Touching themes such as solitude in a much more superficial and banal than in Asian literature, Pablo Tébar manages to put the Western reader in an empathic, almost complicit, tune of the protagonist's story, making us feel that we breathe with him and that we They are tormented by their same ideas.
With this construction, we find ourselves before one of those books that we will devour, being unable to leave it half-baked without knowing the end that Mr. Tébar decided to give him.
Una interesante propuesta, me ha gustado. Quizás el final te deja un poco así, de esa manera, con un cierre algo brusco y apresurado, podría tener segunda parte aunque queda cerrada la trama.
Y bueno la propuesta cifi con thiller o policiaca, seguimos la historia de varios personajes, un traductor contratado en Marte, una policía que sigue a un asesino realmente eficaz, un narcotraficante, y una niña que no tiene gran cosa. Hay algún otro personaje pero esos serían los principales.
Otro de esos libros que además de ser entretenido y estar muy bien escrito da para mucha reflexión. El final al principio me pareció que perdía un poco de fuelle en los últimos capítulos, como si hubiera tenido prisa por acabarlo, pero es una carga de profundidad. Cierto que hay errores, pero es ciencia ficción, no ciencia. Por cierto, no den por buena la hipótesis principal, es una alegoría. Que todo hay que decirlo 😜
Lástima que haya tenido que dejarlo abandonado un tiempo, porque cuando lo he vuelto a coger no lo he hecho con las mismas ganas, pero me ha gustado. Es fácil de leer e interesante. Me ha parecido más una novela de misterio que de ciencia ficción, aunque la parte de ciencia ficción me ha gustado mucho.
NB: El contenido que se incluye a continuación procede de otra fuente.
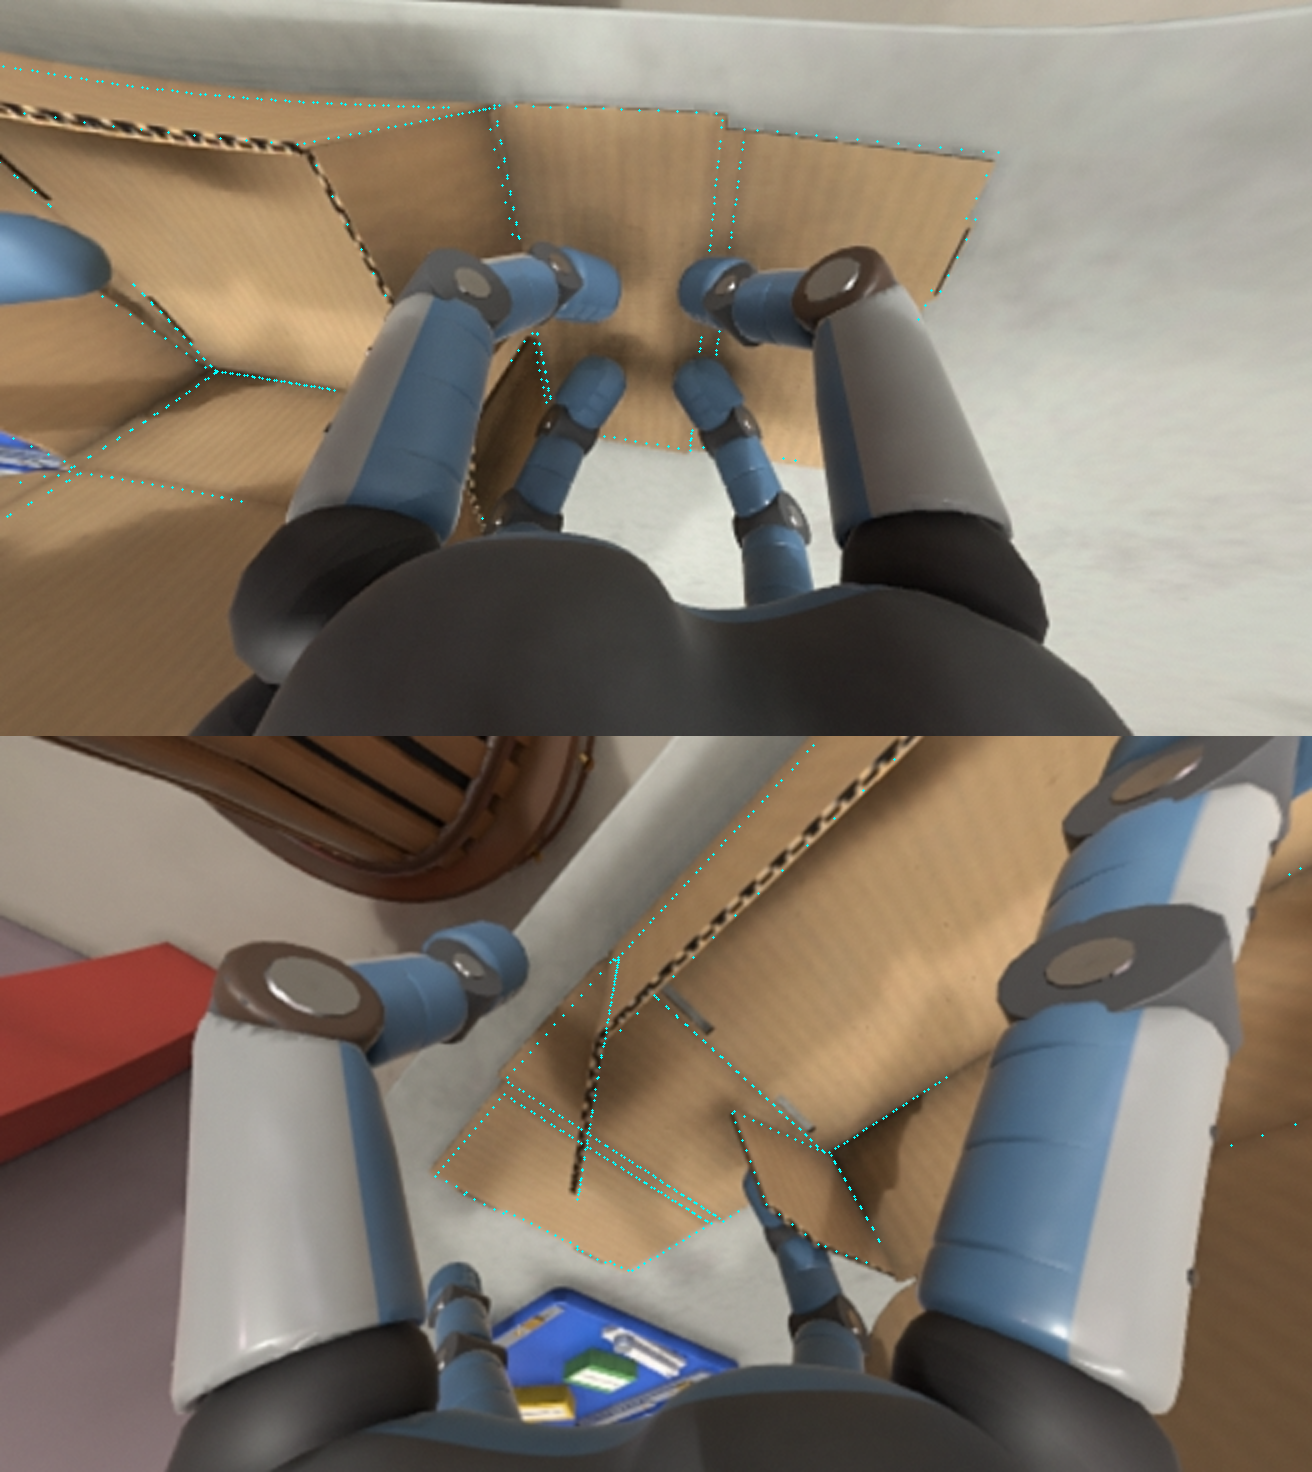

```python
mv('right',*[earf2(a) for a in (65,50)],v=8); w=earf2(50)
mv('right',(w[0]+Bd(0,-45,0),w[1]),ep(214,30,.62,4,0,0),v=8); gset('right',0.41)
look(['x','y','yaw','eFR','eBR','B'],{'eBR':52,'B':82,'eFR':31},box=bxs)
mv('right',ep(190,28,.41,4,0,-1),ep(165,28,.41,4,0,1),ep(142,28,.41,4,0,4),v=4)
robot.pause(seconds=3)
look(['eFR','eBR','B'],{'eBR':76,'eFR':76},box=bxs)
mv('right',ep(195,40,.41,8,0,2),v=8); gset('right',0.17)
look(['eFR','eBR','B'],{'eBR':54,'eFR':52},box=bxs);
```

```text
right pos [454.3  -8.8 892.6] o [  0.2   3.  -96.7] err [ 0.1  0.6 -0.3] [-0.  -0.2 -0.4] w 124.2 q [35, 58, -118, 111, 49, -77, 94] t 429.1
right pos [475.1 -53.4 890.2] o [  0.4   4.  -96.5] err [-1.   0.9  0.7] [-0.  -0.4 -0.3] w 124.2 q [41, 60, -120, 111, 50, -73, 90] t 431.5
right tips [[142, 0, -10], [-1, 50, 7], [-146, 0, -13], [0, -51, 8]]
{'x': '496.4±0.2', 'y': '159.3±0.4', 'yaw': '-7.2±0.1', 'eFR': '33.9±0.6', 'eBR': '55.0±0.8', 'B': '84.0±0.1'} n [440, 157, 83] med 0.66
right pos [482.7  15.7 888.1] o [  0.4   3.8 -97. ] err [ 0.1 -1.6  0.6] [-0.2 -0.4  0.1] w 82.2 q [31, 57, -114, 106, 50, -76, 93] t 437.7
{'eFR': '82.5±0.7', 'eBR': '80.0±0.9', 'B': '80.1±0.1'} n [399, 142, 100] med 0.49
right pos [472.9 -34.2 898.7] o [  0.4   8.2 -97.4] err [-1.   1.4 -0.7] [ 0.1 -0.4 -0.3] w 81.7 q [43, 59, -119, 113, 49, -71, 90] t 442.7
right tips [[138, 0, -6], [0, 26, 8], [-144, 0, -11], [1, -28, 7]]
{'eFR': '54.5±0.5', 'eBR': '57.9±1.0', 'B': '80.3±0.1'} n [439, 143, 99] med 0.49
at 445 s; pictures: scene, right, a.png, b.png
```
Me encantan las historias corales y me apetecía descansar de novelas negras o de ficción, así que como tiene el premio Minotauro, no dudé en comprar Nieve en Marte. Me ha divertido mucho, desde el primer capítulo me ha enganchado. Lo único que no me ha gustado es la división de clases y el trato que da a los más pobres. Pero bueno, salvo eso está bastante bien.
Una historia que podría haber sido más interesante pero que simplemente se queda en algo entretenida. Muchas cosas están metidas con calzador para mi gusto... y algunos flecos sueltos... flecos importantes.
Cumple lo que se espera de ella y su sinopsis. No hay temas profundos, ni reivindicaciones, ni personajes con evolución, ni nada más que una aventura entretenida, con ciertas dosis de novela negra y poco más.
Sinceramente este libro es fabuloso. Los personajes, la trama y el final personalmente merecen un 5/5. Prácticamente se vive la historia y se cuenta sola. Puedes llorar, reír y enojarte con los protagonistas. El premio Minotauro es algo bien merecido.
Me ha dejado bastante fría. De entre las historias que se entremezclan en Nieve en Marte, la que más me ha gustado y he disfrutado leyendo es la de Nunú. No he conseguido conectar con el resto de los personajes y me daba bastante igual lo que les pasara.
Hay capítulos que pasa mucho y nada a la vez, para lo extenso del libro falta mucha coherencia e información, había momentos que me costaba seguir el hilo de lo que estaba pasando y los personajes muy poco interesantes.